“Things like this are always difficult, and I thank Monty for the effort and dedication he has put forward,” said Pistons owner Tom Gores. “There are a lot of dynamic pressures that come to bear with a coaching staff during the course of a season, and Monty always handled those with poise. However, after carefully reviewing our performance and, more critically, our place as an organization with regard to our current position, we will chart a new course going forward.”
In 2023-24, Williams went 14-68 with Detroit, the worst record in the NBA, and the second in a row for the Pistons not to hit the 20-win mark. He’s estimated to have five years and over $65 million left on his contract.
Williams was named the day before the year, as he was hired June 2 when then-coach Dwane Casey stepped down with one year remaining on his contract to take a role in the front office. Casey went 17-65 in 2022-23 but was 41-41 in his first year with Detroit (2018-19) and led the team to the playoffs. The Pistons have not won more than 23 games in any season since that postseason appearance.
Detroit, a three-time NBA championship franchise, has made the playoffs only twice in 14 years. The Pistons are 0-9 in nine playoff games since 2008 when they advanced to the Eastern Conference Finals for the sixth straight time – one game short of repeating as champions in 2005.
The firing continues a wildly strange run for Williams.
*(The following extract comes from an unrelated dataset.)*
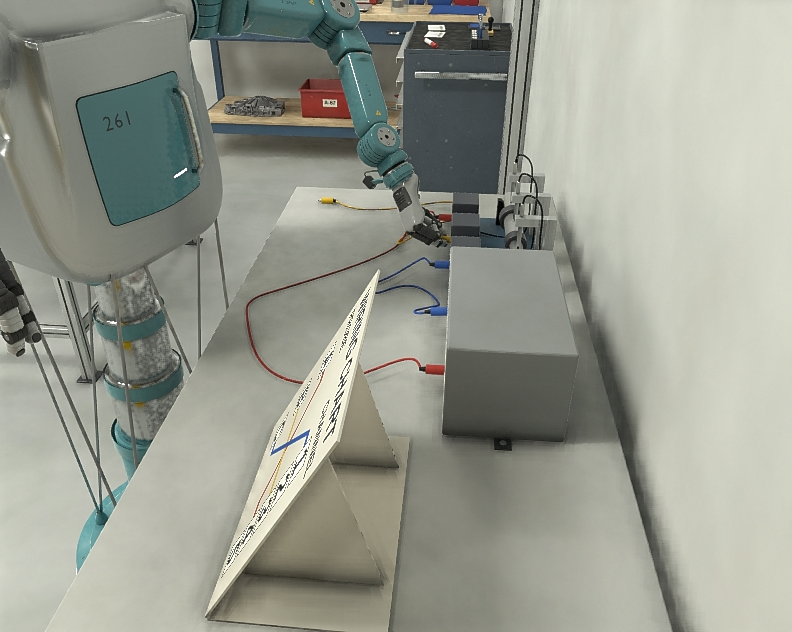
In 2021, as coach of the Suns, he went to the NBA Finals, where Phoenix led 2-0 before falling in six games to Milwaukee. In 2022, he was the NBA’s Coach of the Year in runaway voting. In 2023, the Suns fired him and now, in 2024, the Pistons have done the same.
What’s next for the Pistons: Detroit is in the throes of yet another franchise overhaul, this one mostly of the front office. It recently let go of general manager Troy Weaver, who hired Williams, and replaced him with Trajan Langdon as the new president of basketball operations. Langdon was hired in 2019 by the New Orleans Pelicans as their general manager. In fact, his team has shown those improvements over the past five seasons, reaching 49 games last season—an accomplishment for that team, with the second-highest single-season win total in its history.
The Pistons hold the No. 5 pick in the 2024 NBA Draft; it’s the third consecutive year they’ve had the selection. They started last season 2-1… and then didn’t win another game for the following two months.
A 28-game losing streak, the longest ever in a single season in NBA history and tied for the longest ever when factoring in multiple seasons, turned the season into a debacle. The Pistons’ longest winning streak was two games (done on three occasions) and the roster was constantly in flux. Detroit used 31 different players throughout the season, had 36 different starting lineups and lost 39 times by double digits.
Mostly, Detroit aims to open the way to build around five young scholars: Cade Cunningham, Jalen Duren, Ausar Thompson, Isaiah Stewart and Jaden Ivey. The average age equals 23 and change, so pride can be restored to a franchise that still owns three NBA titles.
Per NBA.com’s John Schuhmann, the Stewart-Durant duo worked pretty well last season on defense, and Thompson, with 2.89 steals plus blocks per 36 minutes, ranks 26th among 256 players who have played over 1,000 minutes and which possibly can be a real force at that end of the floor.
Detroit has a lot to spend this summer in free agency due to cap space, and Cunningham is also eligible to be signed to a contract extension. Stewart is actually the only player in the Detroit core who signed a four-year extension last summer. Simone Fontecchio, added in February, rounds out this core, all of whom are locked into deals in Detroit that carry team options. His status for the organization this summer is slightly more tenuous since he is a restricted free agent.
Other than Fontecchio, all of Detroit’s other free agents are veterans like Taj Gibson, Evan Fournier, or, alternately, younger types who project to be sometime rotation players, such as James Wiseman, Malachi Flynn, and Chimezie Metu.
The Detroit opening is the third active vacancy in the NBA, joining the Cleveland Cavaliers and the Los Angeles Lakers in coaching searches.